There has been a big debate about the state of the Australian economy after the Q2 GDP data released earlier this month showed a weak 0.2% growth rate, which dragged the annual rate down to just 2%.
But, Deutsche Bank’s Sydney equity strategists, Tim Baker and Joseph Kim, are more upbeat than most on the outlook for the economy at the moment.
In a piece titled, “It’s not 2013 anymore” Baker and Kim react to questions from clients on why they are so upbeat. They highlight six ways the economy has improved since the Coalition was elected.
- In 2013 hours worked fell, but are now growing at 1½%. And the unemployment rate was rising in 2013, but now looks to have stabilized.
- Discretionary consumer spending grew only 1% in 2013, the 2nd worst year on record. But in FY15 it grew 4½%.

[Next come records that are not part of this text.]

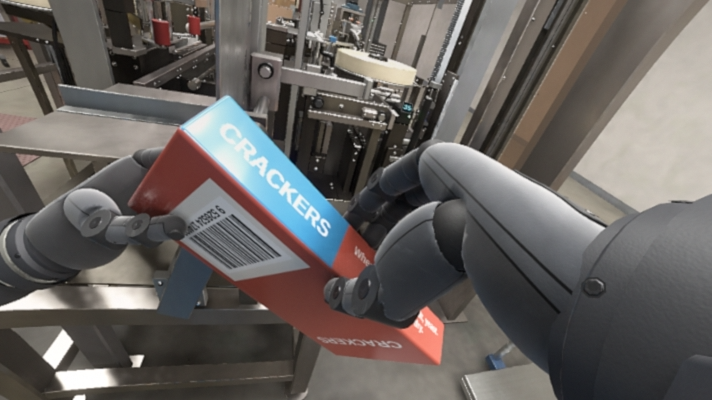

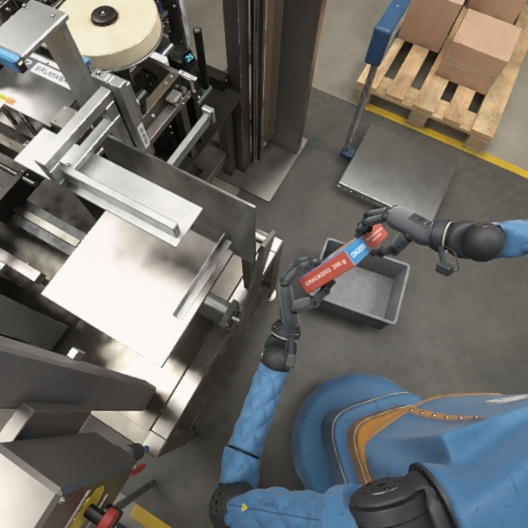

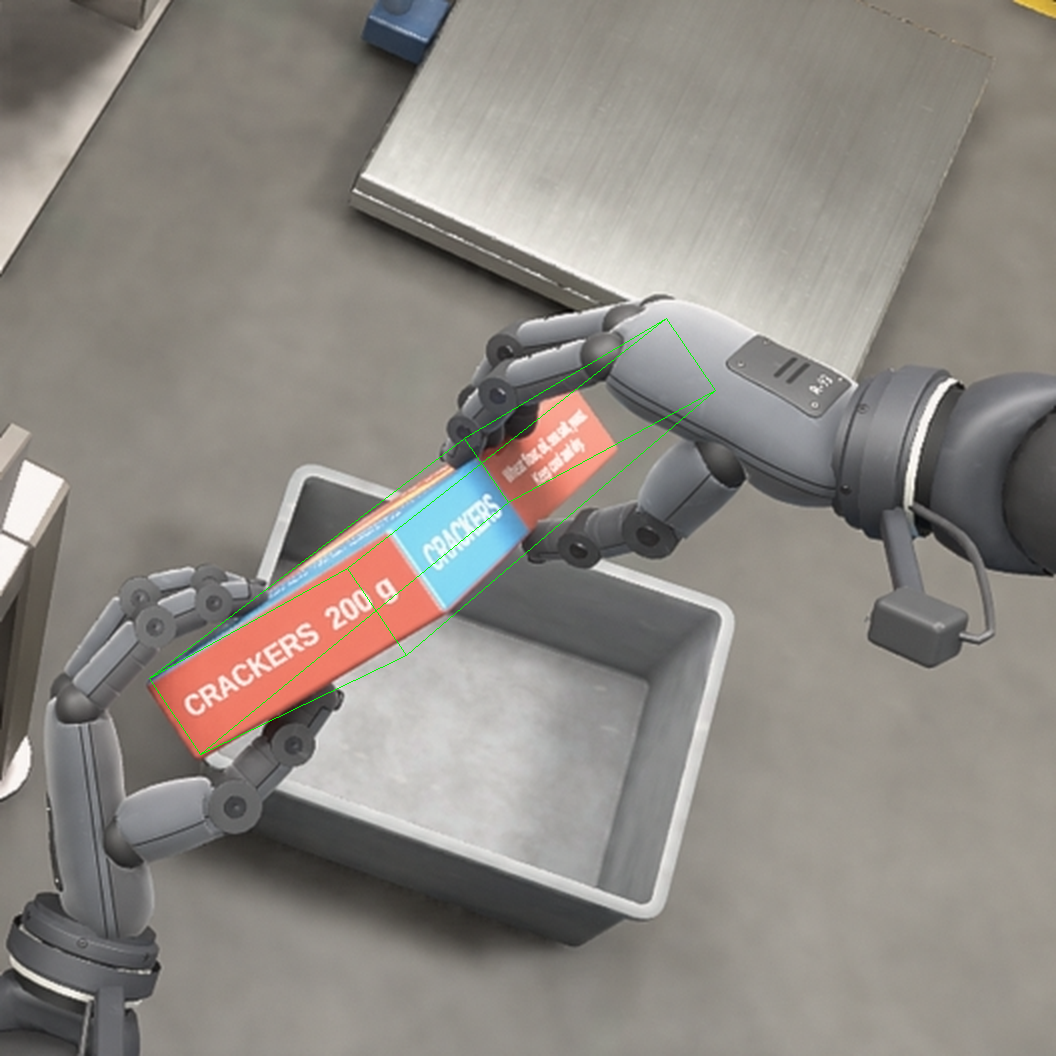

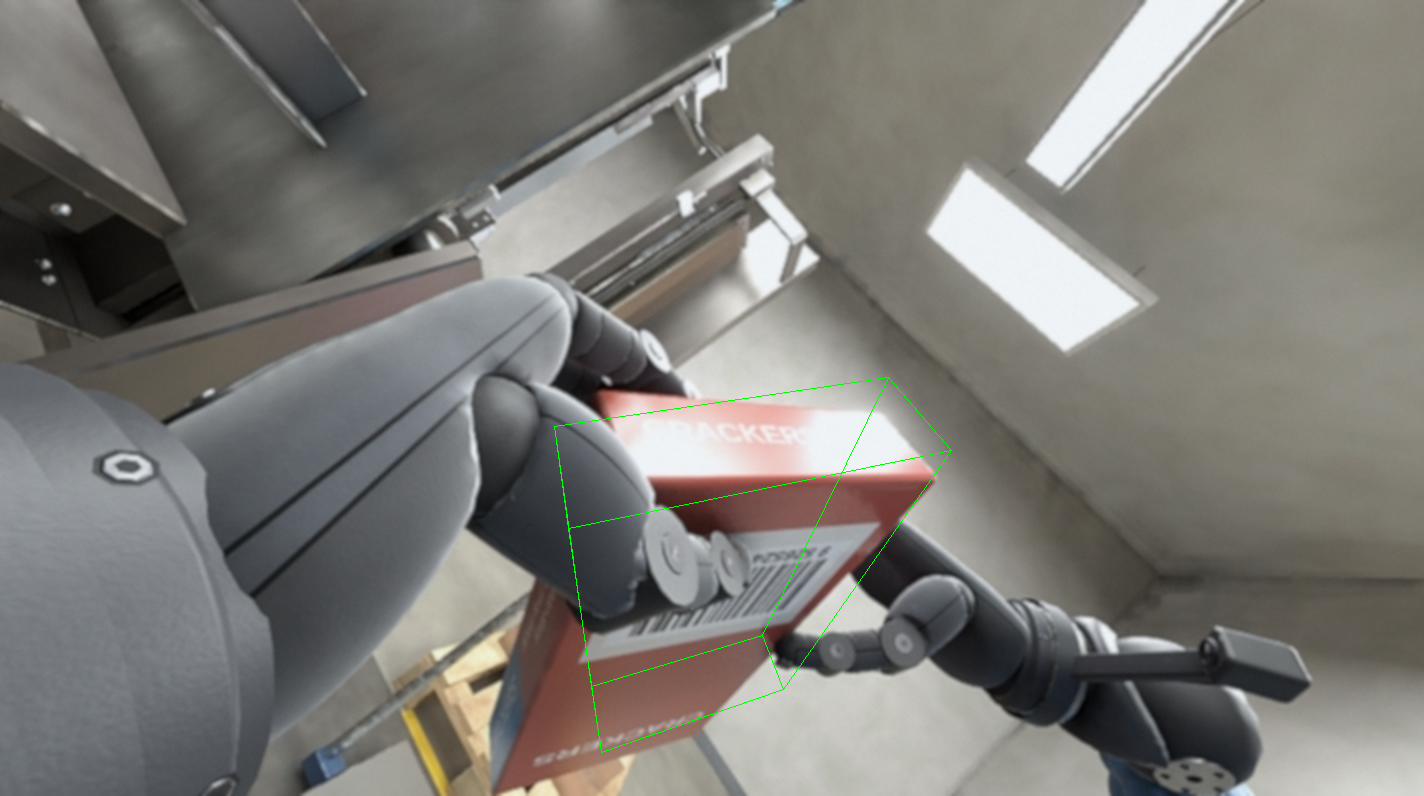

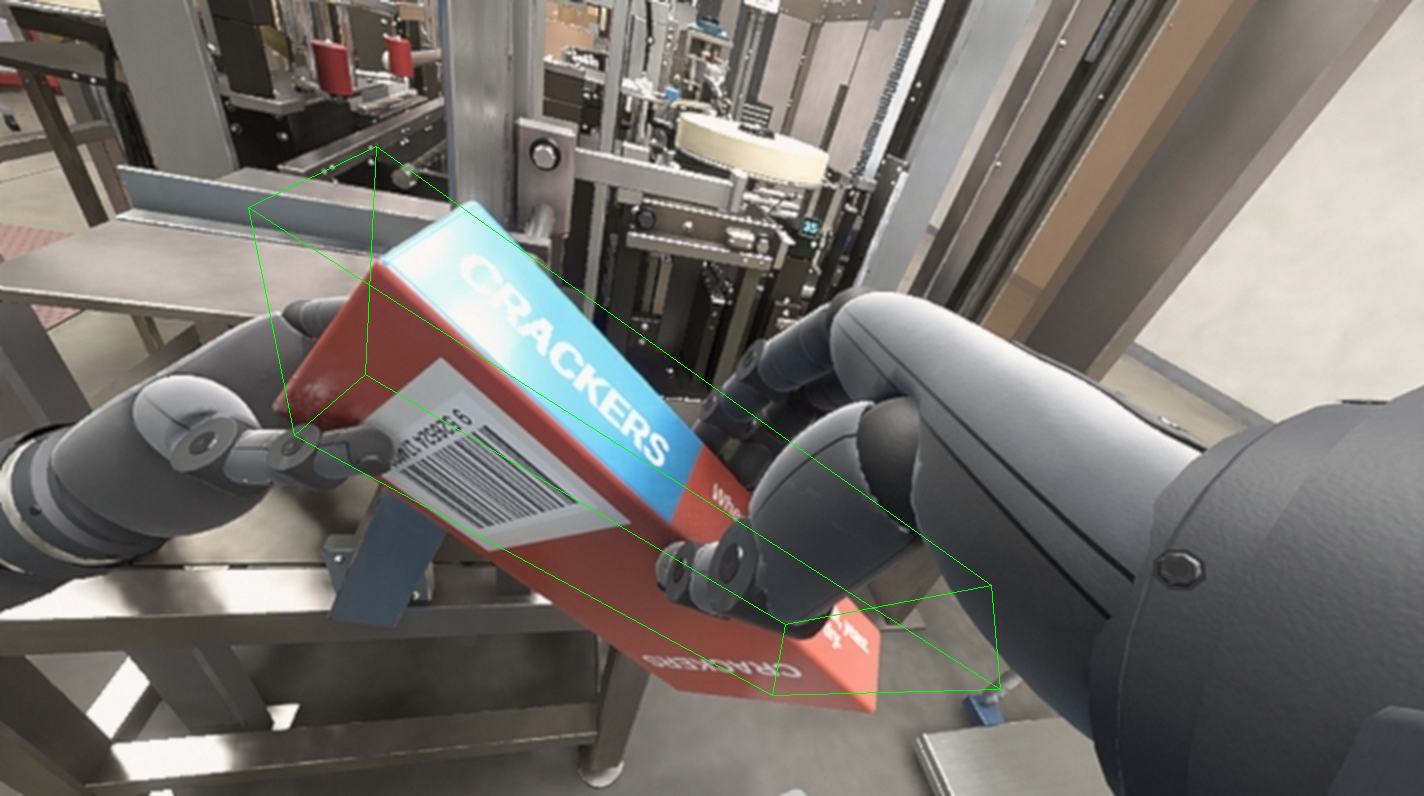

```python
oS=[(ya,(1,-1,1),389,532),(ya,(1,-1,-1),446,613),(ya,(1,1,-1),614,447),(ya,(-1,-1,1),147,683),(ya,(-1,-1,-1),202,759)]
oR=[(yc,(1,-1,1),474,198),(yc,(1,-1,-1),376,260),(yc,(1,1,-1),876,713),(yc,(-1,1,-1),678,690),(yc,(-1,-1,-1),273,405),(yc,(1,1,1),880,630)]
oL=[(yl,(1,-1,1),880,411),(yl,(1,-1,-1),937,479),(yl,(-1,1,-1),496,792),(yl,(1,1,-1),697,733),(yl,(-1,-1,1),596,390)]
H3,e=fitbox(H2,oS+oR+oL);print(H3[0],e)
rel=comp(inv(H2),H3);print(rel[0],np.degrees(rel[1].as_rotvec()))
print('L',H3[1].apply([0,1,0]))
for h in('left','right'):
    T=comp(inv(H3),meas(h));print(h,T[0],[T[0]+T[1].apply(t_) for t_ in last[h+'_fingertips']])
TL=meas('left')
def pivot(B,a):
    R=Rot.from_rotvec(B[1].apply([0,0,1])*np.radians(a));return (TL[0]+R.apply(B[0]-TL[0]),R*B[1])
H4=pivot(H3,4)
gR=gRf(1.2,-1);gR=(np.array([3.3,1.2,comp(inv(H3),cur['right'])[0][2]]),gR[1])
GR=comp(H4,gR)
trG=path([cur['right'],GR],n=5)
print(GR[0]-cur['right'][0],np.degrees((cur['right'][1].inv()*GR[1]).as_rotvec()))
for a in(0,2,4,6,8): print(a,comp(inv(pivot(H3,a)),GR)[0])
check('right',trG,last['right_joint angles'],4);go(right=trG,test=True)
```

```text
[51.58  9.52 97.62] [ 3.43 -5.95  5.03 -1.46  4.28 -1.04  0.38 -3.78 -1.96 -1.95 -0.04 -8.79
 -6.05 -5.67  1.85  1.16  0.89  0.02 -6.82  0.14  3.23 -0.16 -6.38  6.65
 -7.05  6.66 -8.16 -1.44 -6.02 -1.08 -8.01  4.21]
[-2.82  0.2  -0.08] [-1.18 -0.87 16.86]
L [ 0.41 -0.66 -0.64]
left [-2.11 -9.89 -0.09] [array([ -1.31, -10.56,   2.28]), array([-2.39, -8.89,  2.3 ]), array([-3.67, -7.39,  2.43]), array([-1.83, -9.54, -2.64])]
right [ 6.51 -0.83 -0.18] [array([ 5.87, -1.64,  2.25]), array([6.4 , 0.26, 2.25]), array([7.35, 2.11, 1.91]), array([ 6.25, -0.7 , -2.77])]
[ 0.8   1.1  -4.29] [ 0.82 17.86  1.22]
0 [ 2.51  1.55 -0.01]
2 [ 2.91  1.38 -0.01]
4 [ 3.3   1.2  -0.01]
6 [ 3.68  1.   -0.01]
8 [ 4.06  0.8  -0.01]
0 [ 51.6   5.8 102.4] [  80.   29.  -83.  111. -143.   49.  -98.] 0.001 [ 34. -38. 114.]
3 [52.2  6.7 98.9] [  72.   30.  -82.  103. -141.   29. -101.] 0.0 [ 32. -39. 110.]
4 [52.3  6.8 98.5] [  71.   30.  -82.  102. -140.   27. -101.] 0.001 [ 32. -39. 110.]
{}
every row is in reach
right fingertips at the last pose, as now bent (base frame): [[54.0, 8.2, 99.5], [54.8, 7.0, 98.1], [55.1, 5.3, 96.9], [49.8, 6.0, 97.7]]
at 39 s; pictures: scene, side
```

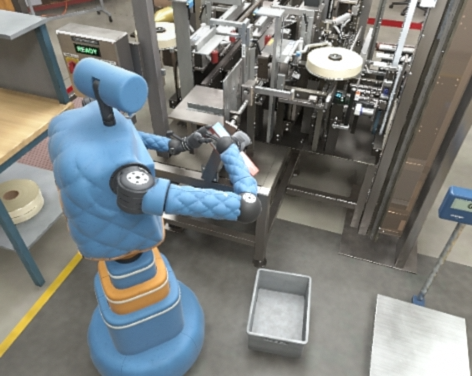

- Bonuses for workers were falling in 2013, now they’re rising.
- Housing construction was flattish in 2013, but has risen by 10% over the past year.
- Business conditions (according to the NAB survey) have risen from below average in 2013 to firmly above average now.
- Business credit growth has risen from 2-3% to 5%. And business capex ex-resources was shrinking in 2013 but is now edging higher.
That’s good news for the economy in the months, and quarters, ahead.